Managed democracies are natural regimes in societies that have outgrown Communist systems, yet are unprepared to live in democratic conditions. These are transitional entities based on compromise on the way to real democracies. The development of society corrodes such a system in the same way – only faster – than it corroded the Communist societies. This is the main cause of Russia’s present foreign-policy setbacks.

 

In the 1990s, immediately after the breakup of the Soviet Union, Russia experienced a series of achievements: in Azerbaijan and Georgia, the romantic nationalist and pro-Western regimes fell and these countries eventually became part of the CIS. In Ukraine, the pragmatist Leonid Kuchma replaced the architect of Ukrainian independence, Leonid Kravchuk, while in Belarus, Lukashenko took over the helm of government. It seemed that Russia was once again beginning to “gather lands together,” creating in its periphery a convenient environment, something of a kind of small-scale variant of the Communist bloc. Those achievements, however, did not result from a smart or far-sighted Russian policy, but rather from natural failures to switch to democracy made by countries that were not ready for it. Those were countries gravitating toward Russia and having regimes established by uncontested presidents. During that period, time was on Russia’s side.

 

But the next decade was a period of setbacks. And again, those setbacks did not stem from mistakes but from natural processes, from the degradation of managed democracies. These regimes were plunging into corruption, losing contact with society, resorting to overt reprisals and assassinations of opponents, and generally losing the legitimacy to govern. The regimes continued to degrade while the normal societies were developing. Today, Ukraine, Belarus and Kazakhstan are much more ready for democracy than they were in the early 1990s. The wave of ‘colored revolutions’ has stopped, having covered the more developed societies and cleared the weaker regimes of managed democracy. The fall of the remaining regimes of this type, however, is only a matter of time.

 

It seems that Russia is doomed to failure because it seeks to check inevitable and irreversible processes; this behavior seems to stem from its nature.

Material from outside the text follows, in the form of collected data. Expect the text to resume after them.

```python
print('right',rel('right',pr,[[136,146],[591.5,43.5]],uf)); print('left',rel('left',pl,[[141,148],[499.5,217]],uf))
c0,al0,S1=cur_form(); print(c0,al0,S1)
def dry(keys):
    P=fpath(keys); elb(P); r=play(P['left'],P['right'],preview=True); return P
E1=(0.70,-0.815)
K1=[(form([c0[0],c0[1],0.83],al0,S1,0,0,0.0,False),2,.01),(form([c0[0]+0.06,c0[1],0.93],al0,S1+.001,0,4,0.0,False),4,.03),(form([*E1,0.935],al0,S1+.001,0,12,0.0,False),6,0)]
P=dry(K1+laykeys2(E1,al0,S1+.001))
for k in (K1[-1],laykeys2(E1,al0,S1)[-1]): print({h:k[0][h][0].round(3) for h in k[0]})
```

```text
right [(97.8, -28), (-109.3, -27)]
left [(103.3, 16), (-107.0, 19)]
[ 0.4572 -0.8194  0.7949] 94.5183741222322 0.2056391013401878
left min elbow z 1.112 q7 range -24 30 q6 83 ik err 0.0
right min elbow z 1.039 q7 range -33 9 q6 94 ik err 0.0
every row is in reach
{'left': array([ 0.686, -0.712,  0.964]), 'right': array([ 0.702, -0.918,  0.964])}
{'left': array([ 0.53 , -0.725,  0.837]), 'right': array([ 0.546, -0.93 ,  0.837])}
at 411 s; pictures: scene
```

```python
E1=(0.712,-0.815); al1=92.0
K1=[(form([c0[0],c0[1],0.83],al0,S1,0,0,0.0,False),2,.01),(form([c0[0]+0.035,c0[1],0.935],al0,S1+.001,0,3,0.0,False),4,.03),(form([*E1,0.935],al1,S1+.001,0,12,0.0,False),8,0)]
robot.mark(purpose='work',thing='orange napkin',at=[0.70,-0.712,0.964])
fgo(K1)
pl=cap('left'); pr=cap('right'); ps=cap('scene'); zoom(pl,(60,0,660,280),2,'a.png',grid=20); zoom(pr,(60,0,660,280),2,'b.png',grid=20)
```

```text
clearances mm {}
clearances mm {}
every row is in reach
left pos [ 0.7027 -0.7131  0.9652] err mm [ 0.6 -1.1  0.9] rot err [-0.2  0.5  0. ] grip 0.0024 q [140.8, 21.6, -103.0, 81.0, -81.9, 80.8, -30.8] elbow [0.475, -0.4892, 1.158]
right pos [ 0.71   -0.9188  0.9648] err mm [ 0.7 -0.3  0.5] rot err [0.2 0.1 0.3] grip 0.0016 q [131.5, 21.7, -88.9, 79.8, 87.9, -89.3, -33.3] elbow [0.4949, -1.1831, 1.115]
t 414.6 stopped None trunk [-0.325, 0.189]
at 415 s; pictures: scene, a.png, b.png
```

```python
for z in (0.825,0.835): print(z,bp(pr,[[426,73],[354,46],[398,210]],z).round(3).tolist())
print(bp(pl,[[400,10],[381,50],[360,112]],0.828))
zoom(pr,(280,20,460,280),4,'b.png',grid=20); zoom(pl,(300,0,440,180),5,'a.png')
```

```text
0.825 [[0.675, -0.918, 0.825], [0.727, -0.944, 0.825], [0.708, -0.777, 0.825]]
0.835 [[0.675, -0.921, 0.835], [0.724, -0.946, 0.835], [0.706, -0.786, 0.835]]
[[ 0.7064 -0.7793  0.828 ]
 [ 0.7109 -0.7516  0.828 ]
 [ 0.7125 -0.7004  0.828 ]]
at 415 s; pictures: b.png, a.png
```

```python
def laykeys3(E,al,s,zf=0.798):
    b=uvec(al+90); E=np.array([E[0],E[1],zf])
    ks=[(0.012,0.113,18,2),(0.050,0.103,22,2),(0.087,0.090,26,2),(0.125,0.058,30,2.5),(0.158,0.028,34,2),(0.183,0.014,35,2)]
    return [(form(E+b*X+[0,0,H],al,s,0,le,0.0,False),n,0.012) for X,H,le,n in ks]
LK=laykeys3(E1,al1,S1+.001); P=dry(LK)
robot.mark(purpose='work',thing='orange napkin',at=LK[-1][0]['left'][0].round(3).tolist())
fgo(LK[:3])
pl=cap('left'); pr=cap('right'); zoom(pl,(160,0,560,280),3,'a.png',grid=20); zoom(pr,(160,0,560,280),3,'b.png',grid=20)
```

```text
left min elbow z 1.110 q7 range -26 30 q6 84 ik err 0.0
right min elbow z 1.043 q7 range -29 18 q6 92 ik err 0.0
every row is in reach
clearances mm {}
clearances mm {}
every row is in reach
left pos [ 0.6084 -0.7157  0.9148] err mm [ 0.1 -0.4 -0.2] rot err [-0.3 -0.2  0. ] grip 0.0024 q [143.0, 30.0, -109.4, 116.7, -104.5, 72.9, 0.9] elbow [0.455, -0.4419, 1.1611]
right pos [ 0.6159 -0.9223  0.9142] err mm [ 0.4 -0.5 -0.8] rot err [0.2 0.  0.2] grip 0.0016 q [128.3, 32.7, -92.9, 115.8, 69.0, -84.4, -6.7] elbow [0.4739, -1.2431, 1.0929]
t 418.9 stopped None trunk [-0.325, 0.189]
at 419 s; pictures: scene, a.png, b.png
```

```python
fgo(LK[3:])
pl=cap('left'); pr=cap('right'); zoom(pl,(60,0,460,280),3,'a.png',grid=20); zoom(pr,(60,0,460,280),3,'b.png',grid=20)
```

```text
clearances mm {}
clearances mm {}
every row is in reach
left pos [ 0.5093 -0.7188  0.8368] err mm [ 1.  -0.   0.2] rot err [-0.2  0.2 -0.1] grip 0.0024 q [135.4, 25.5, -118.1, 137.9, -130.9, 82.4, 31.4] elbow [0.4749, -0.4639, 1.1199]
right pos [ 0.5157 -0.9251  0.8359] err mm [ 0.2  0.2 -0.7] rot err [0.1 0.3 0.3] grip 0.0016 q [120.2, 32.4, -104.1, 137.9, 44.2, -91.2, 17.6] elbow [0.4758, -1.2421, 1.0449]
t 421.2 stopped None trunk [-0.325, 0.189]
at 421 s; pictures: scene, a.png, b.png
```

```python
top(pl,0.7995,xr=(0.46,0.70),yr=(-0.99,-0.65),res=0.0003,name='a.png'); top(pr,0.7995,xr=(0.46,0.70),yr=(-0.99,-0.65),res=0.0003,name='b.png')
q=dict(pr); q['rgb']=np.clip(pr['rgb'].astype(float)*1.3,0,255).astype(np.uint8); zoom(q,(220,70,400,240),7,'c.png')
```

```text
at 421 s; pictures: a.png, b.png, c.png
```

The Cold War, which continues in disguised form, will stop only when Russia moves from managed democracy to democracy proper. If the structure of our society changes, then the entire system of our national interests will change as well. Russia’s lingering problems will disappear by themselves, just as the victory of democracy in Europe removed many seemingly eternal problems. Of course, new problems will arise but we will be better prepared to handle them.  But before Russia can proclaim any sort of a victory, new battles and new defeats are in store for us.